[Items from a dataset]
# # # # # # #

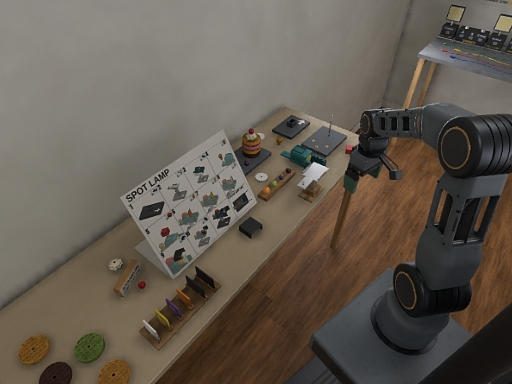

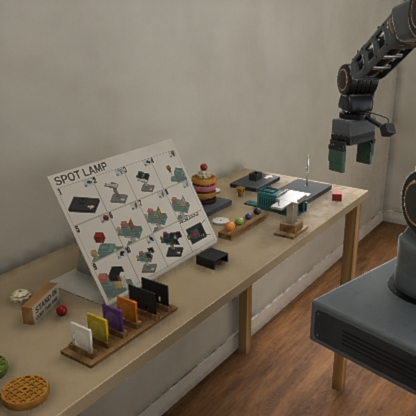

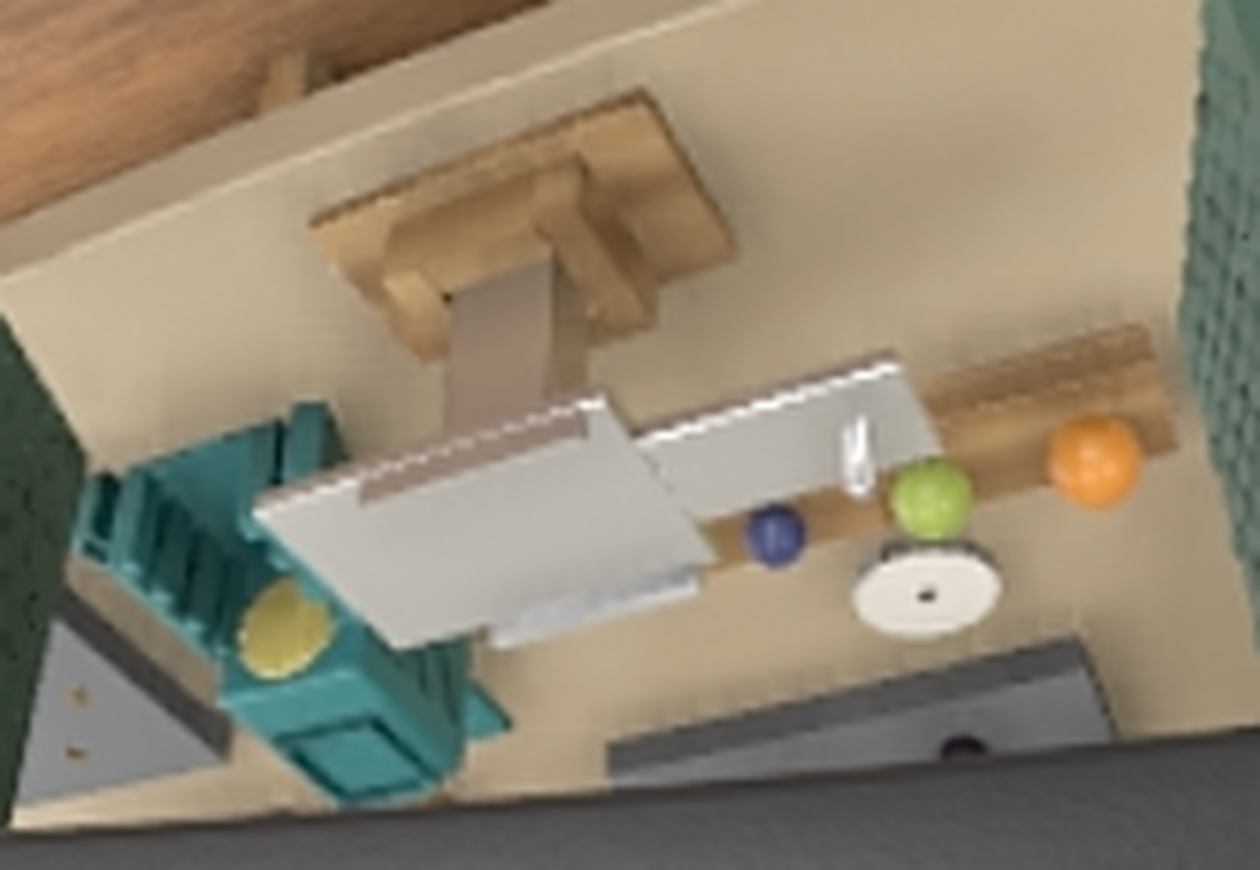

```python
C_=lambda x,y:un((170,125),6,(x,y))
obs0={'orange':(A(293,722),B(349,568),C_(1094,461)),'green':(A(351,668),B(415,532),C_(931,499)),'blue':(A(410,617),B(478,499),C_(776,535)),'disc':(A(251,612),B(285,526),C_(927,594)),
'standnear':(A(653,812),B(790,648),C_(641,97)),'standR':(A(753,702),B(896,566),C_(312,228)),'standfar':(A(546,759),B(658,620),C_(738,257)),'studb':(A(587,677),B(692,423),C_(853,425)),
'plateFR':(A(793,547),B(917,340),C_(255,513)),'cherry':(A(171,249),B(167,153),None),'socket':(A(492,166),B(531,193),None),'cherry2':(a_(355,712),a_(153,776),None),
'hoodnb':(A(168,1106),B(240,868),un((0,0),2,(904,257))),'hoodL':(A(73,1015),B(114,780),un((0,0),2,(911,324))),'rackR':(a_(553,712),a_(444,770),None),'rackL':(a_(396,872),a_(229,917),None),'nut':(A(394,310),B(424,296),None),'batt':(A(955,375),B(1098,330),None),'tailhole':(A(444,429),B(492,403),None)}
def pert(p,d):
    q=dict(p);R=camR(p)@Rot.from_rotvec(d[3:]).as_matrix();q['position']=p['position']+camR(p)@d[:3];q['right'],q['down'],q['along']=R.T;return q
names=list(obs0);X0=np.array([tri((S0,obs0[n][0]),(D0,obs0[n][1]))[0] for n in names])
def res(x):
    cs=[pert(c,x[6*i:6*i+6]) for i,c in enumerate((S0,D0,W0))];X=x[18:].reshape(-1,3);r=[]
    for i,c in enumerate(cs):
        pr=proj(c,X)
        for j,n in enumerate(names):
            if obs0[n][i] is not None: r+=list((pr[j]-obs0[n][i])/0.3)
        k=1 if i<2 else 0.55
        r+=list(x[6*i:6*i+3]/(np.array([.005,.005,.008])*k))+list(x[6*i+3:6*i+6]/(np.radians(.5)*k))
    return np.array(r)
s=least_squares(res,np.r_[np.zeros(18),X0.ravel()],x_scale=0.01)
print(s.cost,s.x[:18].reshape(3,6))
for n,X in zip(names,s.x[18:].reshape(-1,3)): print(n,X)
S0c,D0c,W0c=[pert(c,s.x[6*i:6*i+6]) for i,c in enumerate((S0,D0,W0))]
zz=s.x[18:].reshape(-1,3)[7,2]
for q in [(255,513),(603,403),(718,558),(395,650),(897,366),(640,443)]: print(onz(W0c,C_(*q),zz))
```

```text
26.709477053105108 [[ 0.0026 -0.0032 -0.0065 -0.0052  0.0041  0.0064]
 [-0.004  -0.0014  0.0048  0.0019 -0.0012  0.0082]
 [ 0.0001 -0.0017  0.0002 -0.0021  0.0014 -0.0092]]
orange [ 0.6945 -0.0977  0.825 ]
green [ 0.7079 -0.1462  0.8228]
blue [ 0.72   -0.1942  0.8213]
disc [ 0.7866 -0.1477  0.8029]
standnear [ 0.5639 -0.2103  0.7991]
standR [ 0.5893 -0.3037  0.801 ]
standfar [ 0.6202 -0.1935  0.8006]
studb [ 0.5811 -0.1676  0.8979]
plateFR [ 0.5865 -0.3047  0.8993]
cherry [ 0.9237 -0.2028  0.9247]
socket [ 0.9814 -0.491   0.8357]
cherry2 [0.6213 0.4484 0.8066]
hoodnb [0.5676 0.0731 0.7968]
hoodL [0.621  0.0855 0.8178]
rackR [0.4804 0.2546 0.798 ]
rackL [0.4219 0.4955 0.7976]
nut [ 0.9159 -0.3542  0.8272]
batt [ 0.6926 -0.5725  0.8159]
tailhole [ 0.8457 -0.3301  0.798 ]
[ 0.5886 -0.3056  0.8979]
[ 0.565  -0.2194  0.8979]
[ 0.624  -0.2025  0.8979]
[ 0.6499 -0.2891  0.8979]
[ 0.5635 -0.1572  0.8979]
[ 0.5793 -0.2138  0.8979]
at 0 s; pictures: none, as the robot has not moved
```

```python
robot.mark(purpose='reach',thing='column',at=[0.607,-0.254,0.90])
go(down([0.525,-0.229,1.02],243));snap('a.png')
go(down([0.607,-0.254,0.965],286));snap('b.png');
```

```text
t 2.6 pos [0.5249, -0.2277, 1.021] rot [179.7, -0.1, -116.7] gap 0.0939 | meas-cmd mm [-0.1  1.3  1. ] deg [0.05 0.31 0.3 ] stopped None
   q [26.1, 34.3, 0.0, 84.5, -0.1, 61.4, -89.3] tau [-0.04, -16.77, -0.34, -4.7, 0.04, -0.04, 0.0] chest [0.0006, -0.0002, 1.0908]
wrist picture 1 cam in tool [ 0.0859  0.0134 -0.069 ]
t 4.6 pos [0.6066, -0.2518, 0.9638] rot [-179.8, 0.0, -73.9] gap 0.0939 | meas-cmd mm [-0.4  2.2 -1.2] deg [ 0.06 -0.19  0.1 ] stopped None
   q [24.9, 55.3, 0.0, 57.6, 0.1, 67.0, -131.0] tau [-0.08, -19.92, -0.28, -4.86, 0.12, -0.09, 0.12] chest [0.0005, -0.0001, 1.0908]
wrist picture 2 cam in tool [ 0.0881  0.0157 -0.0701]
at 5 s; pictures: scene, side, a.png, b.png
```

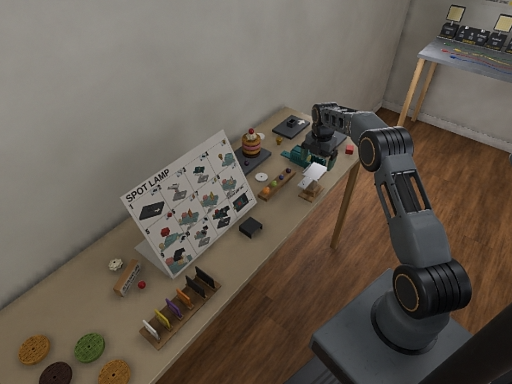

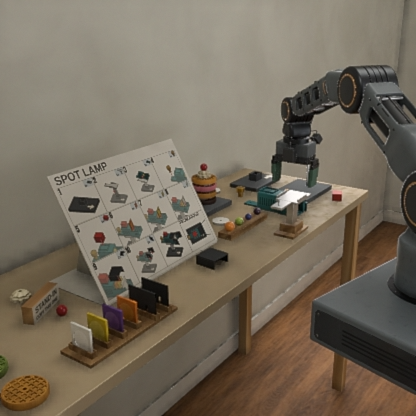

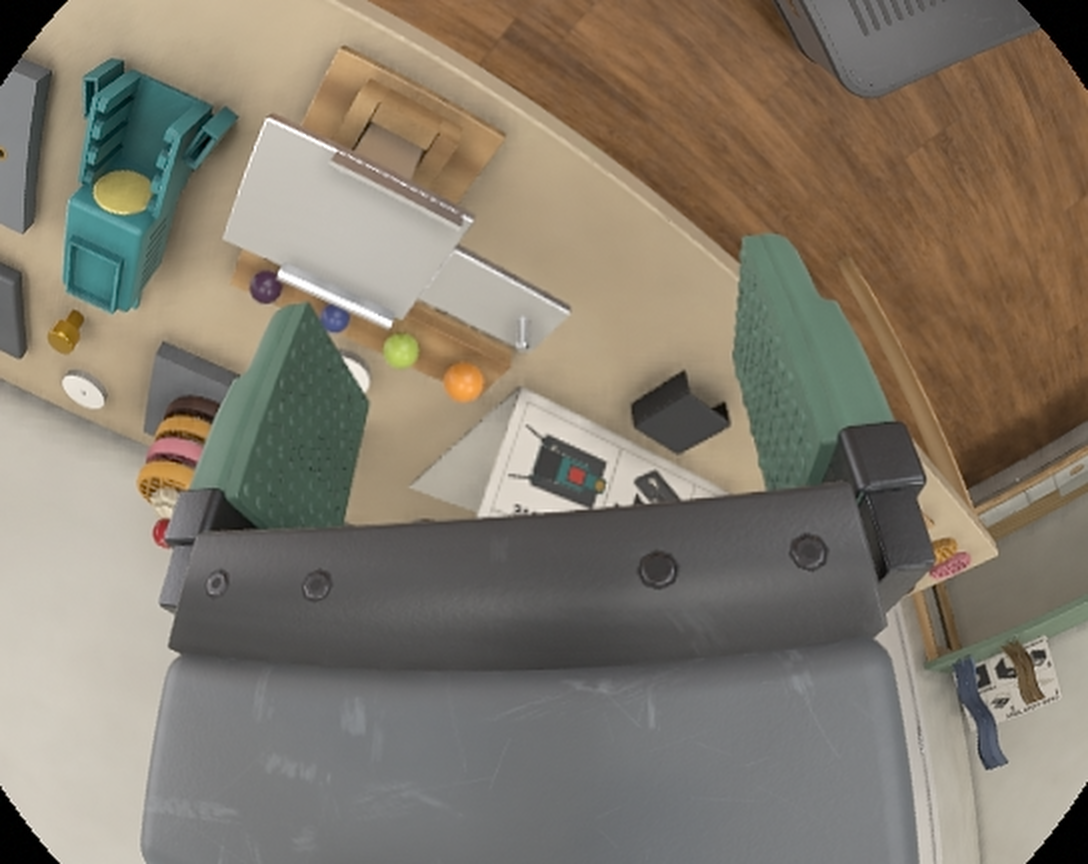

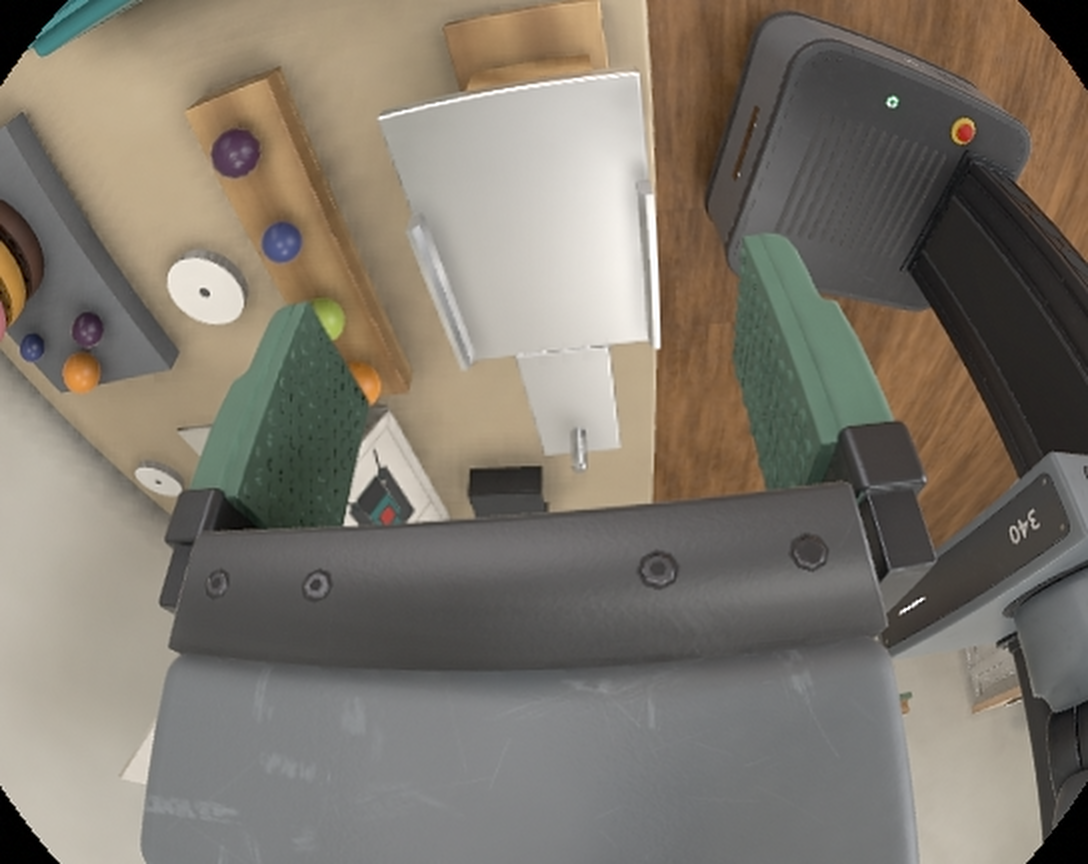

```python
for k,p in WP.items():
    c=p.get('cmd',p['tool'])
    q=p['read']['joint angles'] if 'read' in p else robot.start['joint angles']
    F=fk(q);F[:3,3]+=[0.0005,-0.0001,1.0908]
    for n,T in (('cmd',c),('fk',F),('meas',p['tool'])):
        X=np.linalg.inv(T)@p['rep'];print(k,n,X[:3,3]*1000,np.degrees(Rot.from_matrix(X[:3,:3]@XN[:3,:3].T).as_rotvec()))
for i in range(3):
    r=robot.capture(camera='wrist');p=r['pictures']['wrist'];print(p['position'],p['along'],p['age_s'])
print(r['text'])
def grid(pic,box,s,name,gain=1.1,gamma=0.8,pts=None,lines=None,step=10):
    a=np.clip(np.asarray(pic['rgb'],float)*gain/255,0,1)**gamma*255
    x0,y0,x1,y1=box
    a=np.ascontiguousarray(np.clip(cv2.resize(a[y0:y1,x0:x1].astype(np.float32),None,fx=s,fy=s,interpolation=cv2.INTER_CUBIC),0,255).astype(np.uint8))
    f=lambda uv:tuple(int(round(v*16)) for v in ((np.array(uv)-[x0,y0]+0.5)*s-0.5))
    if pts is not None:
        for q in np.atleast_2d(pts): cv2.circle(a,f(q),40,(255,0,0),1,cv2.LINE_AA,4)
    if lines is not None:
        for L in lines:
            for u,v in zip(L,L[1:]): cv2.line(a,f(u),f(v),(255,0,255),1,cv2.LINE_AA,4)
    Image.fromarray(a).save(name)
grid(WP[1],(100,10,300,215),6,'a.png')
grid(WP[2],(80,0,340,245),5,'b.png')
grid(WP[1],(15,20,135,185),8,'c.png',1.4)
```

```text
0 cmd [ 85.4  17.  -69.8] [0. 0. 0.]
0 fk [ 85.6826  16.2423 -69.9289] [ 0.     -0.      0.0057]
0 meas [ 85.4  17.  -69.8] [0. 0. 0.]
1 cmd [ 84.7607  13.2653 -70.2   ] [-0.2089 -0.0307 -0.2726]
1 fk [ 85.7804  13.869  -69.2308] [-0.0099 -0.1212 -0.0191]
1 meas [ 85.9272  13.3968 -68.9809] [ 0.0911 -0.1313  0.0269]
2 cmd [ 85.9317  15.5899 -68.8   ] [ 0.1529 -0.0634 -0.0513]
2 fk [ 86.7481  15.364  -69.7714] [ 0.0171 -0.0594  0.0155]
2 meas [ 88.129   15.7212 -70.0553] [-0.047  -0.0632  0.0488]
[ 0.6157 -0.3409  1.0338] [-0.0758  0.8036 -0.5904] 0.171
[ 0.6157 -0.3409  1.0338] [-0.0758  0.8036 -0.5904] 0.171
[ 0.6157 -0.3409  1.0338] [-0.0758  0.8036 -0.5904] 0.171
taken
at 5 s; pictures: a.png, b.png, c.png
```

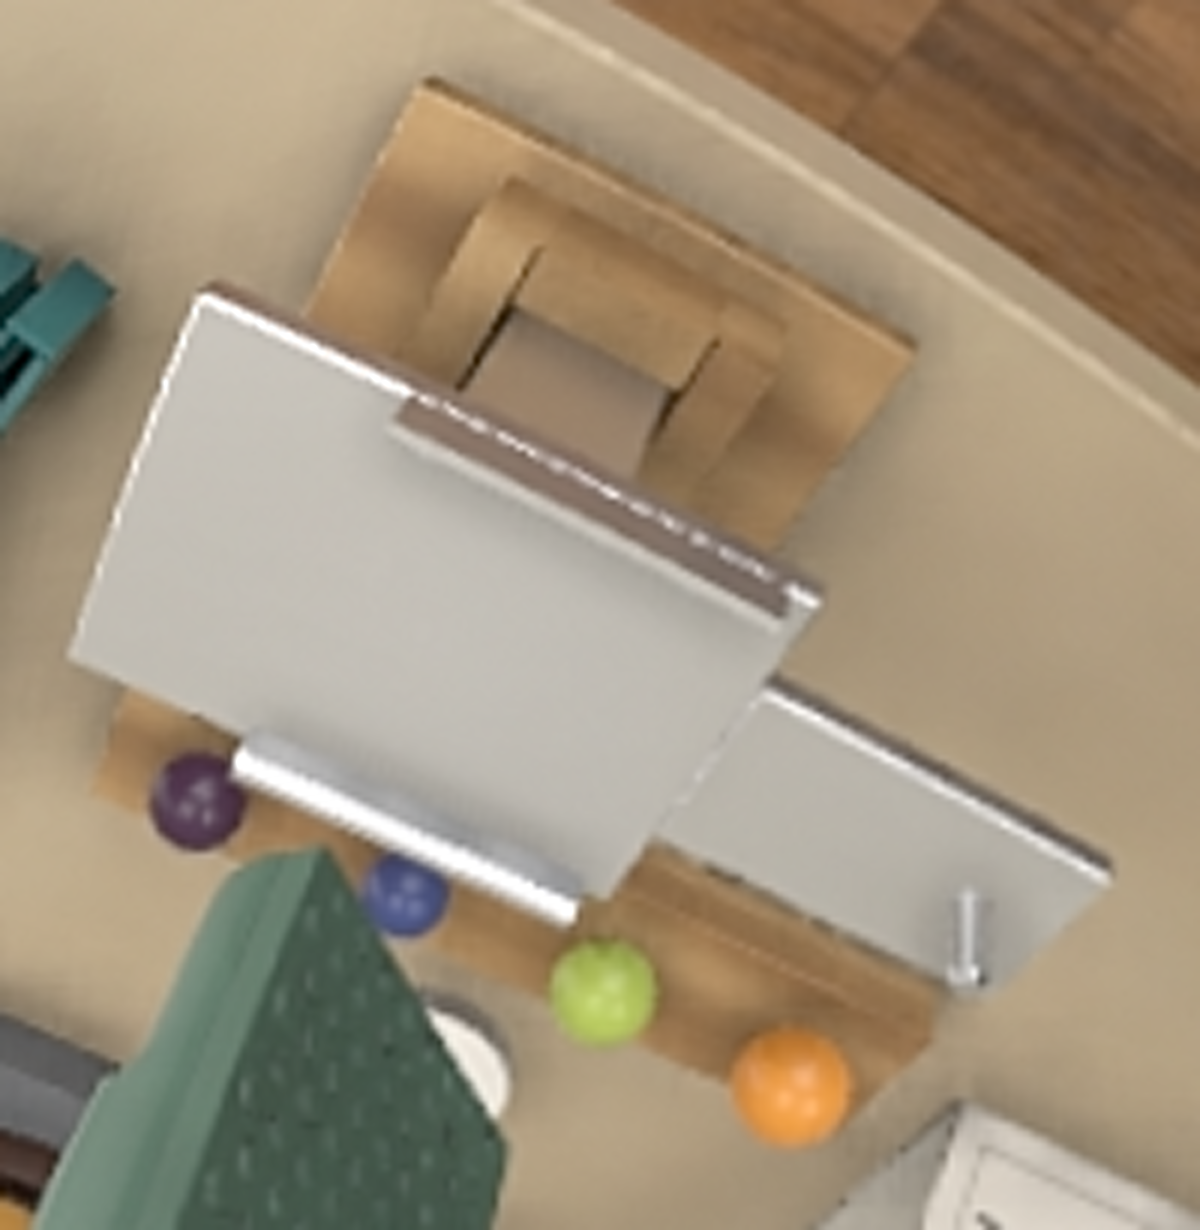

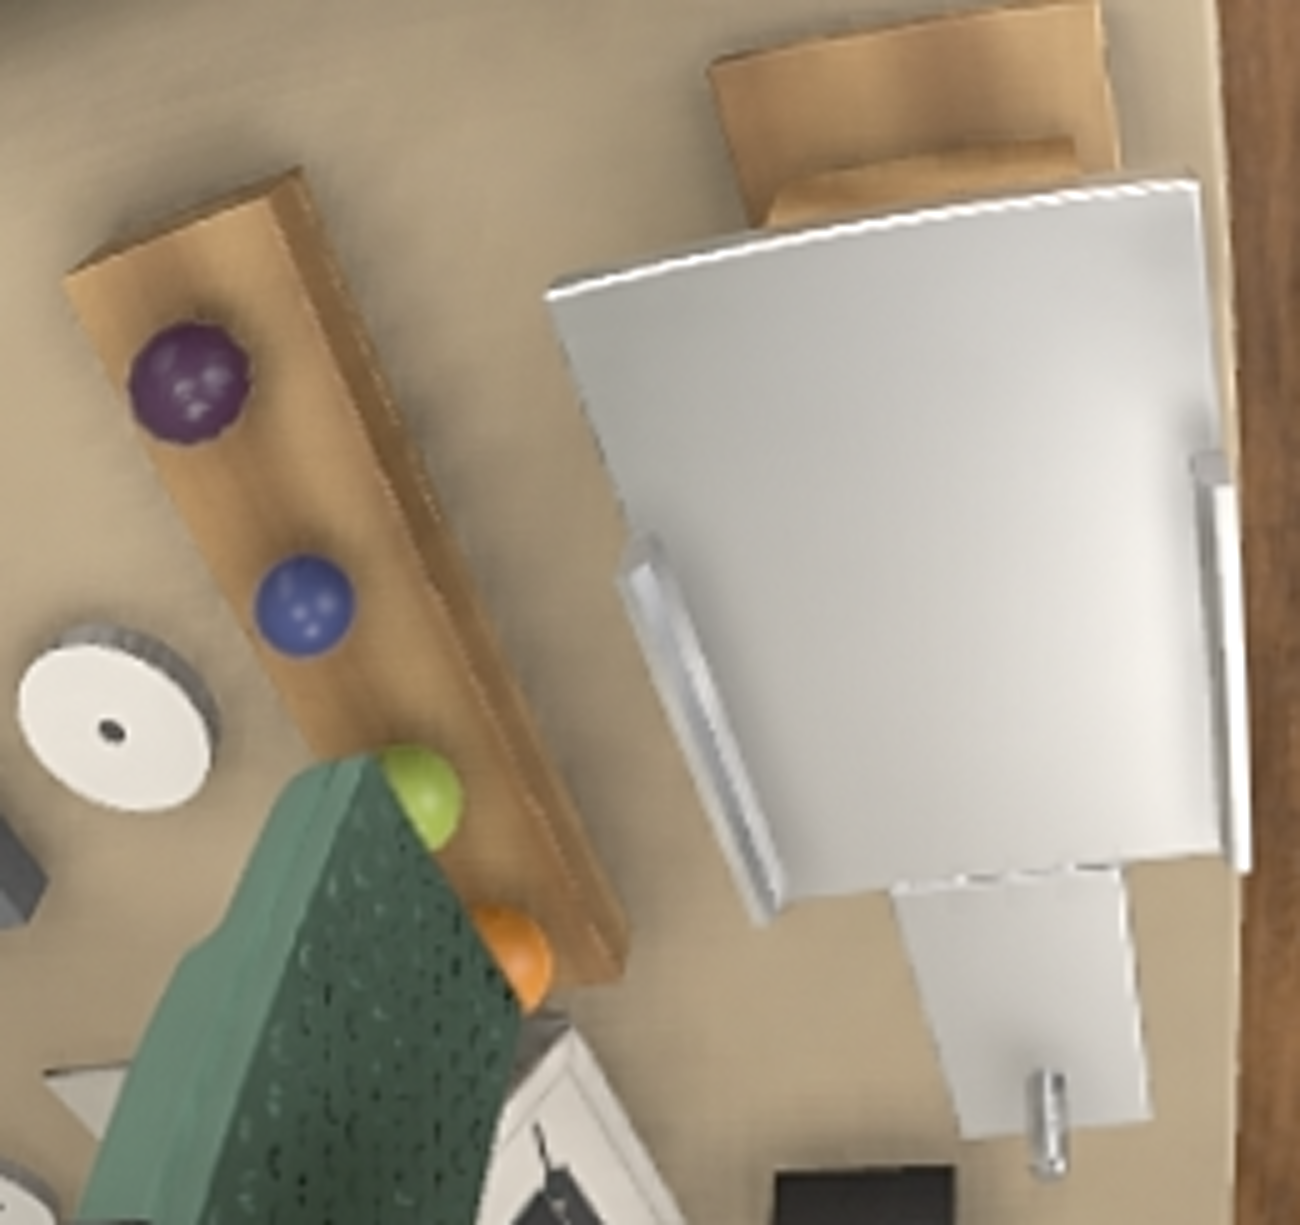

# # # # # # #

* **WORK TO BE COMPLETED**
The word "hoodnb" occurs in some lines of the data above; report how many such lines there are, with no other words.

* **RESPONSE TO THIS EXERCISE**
2